Así pues, un trabajo fácil. Ya había concertado las entrevistas desde Estocolmo, sólo tenía que ponerse en marcha. Para Johan el mayor reto era mantenerse alejado de Emma. Ahora sólo los separaban unos pocos kilómetros.
La sala de interrogatorios estaba sencillamente amueblada con una mesa y cuatro sillas. La grabadora era nueva, como todo lo demás. Era la primera vez que se usaba.
Bengt Johnsson no parecía tan relajado como la tarde anterior. Estaba encogido en la silla con la ropa azul de la prisión mirando a Karin y a Knutas, que estaban sentados enfrente de él. Tenía el pelo negro recogido en la nuca en una fina cola de caballo y los bigotes tan hundidos como las comisuras de los labios.
Concluidas las formalidades preliminares, Knutas se echó hacia atrás en la silla y observó al hombre sospechoso de haber matado a Henry Dahlström. Cada interrogatorio era de suma importancia para la investigación. Crear confianza entre el interrogado y la persona que dirigía el interrogatorio era de vital importancia. Por eso Knutas se obligó a sí mismo a ir despacio.
– ¿Cómo te encuentras? -empezó-. ¿Quieres beber algo?
– Sí, joder. Una cerveza me vendría estupendamente.
– Lo siento, pero no podemos ayudarte con eso -sonrió Knutas-. ¿Un refresco o café?
– Una coca-cola, entonces.
Knutas llamó para pedir un refresco.
– ¿Puedo fumar?
– Sí, claro.
– Genial.
Johnsson sacó un cigarrillo dando unos golpecitos a su arrugada cajetilla de John Silver y lo encendió con cierto temblor en la mano.
– ¿Puedes contarnos cuándo fue la última vez que viste a Henry?
– Fue al día siguiente de que ganara en las carreras. Por la tarde. Yo estaba con un colega en el centro y apareció por allí el Flash. Yo tenía una buena trompa, así que no lo recuerdo muy bien.

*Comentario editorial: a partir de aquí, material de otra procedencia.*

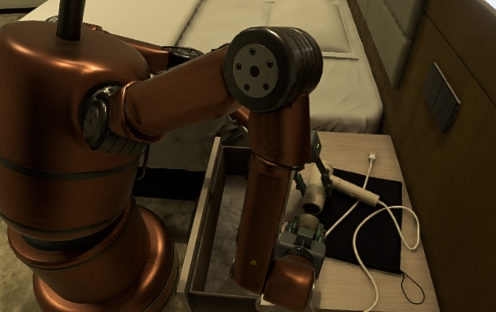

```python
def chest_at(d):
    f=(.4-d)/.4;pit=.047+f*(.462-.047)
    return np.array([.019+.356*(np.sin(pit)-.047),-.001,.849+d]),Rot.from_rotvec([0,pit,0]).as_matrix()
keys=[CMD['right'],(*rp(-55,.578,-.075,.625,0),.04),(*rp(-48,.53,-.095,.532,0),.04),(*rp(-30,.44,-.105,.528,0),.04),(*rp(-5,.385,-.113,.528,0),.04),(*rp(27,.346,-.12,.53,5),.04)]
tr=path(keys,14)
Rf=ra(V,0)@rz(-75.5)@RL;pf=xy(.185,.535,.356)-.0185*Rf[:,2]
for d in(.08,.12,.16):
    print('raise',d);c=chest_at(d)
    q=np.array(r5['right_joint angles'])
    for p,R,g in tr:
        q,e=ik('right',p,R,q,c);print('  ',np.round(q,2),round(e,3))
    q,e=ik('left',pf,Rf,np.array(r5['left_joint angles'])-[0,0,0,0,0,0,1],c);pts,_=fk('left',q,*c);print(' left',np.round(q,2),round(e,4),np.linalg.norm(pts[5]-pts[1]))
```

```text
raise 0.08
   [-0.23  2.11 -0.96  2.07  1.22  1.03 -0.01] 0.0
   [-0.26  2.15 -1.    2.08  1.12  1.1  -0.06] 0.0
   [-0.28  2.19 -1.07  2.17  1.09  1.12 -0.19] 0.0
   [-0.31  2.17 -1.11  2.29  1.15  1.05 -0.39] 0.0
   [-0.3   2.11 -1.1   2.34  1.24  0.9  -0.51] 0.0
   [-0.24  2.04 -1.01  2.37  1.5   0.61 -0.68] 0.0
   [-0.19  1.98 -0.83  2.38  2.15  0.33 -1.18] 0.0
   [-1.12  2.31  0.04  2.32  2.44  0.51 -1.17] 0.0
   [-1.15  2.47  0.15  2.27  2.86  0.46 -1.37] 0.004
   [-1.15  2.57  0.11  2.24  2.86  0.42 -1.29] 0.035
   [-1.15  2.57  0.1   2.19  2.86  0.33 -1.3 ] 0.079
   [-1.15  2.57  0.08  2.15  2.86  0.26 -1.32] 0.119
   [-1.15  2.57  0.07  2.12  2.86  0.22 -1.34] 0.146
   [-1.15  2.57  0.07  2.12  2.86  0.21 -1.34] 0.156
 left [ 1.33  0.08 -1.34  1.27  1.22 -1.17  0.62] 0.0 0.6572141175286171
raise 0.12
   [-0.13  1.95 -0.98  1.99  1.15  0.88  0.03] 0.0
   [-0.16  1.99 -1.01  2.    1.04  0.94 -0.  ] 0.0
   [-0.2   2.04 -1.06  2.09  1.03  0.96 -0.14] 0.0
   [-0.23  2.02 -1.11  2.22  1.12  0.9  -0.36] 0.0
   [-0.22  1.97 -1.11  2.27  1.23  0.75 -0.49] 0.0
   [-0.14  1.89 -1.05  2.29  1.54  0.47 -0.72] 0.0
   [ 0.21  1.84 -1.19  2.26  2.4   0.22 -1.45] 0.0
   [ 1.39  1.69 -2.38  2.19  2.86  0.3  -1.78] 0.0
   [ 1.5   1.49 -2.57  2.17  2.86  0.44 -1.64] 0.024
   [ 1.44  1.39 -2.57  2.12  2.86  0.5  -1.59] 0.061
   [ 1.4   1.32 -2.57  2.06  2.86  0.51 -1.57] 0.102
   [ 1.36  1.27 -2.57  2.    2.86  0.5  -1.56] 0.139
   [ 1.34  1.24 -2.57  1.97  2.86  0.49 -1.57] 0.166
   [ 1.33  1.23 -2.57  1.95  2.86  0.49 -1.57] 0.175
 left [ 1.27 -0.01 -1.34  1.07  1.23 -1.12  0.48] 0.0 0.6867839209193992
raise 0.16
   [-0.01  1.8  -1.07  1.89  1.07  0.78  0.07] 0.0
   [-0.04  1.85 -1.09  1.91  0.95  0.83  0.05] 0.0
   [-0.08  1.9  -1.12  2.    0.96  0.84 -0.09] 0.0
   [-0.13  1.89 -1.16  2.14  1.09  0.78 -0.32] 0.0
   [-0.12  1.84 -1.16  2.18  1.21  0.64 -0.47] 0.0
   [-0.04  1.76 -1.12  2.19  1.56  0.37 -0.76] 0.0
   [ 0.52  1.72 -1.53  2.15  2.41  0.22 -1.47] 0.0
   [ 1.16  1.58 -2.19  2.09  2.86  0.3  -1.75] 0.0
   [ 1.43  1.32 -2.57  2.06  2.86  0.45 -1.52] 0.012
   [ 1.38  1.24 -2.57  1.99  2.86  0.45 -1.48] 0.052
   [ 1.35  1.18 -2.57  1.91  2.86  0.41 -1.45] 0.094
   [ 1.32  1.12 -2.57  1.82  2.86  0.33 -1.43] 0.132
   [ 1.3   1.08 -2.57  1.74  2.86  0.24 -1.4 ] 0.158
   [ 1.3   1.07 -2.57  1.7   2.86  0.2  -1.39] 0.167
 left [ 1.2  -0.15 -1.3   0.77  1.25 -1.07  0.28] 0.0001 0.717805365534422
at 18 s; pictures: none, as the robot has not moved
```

Se interrumpió cuando se abrió la puerta y entró un policía con el refresco.
– ¿Qué pasó?
– Charlamos un poco.
– ¿Quién era el colega que estaba contigo?
– Se llama Örjan. Örjan Broström.
– ¿Qué hicisteis luego?
– El Flash se fue enseguida.
– ¿Cómo se fue de allí, paseando?
– Se fue andando hacia la parada del autobús.
– ¿No has vuelto a verlo desde entonces?
– No.
– Entonces eso fue el lunes 12 de noviembre, un día después de las carreras.
– Sí.
– ¿Qué hora era?
– No estoy muy seguro, pero la mayoría de los comercios estaban cerrados y ya era de noche. Casi no había gente por la calle, así que sería bastante tarde.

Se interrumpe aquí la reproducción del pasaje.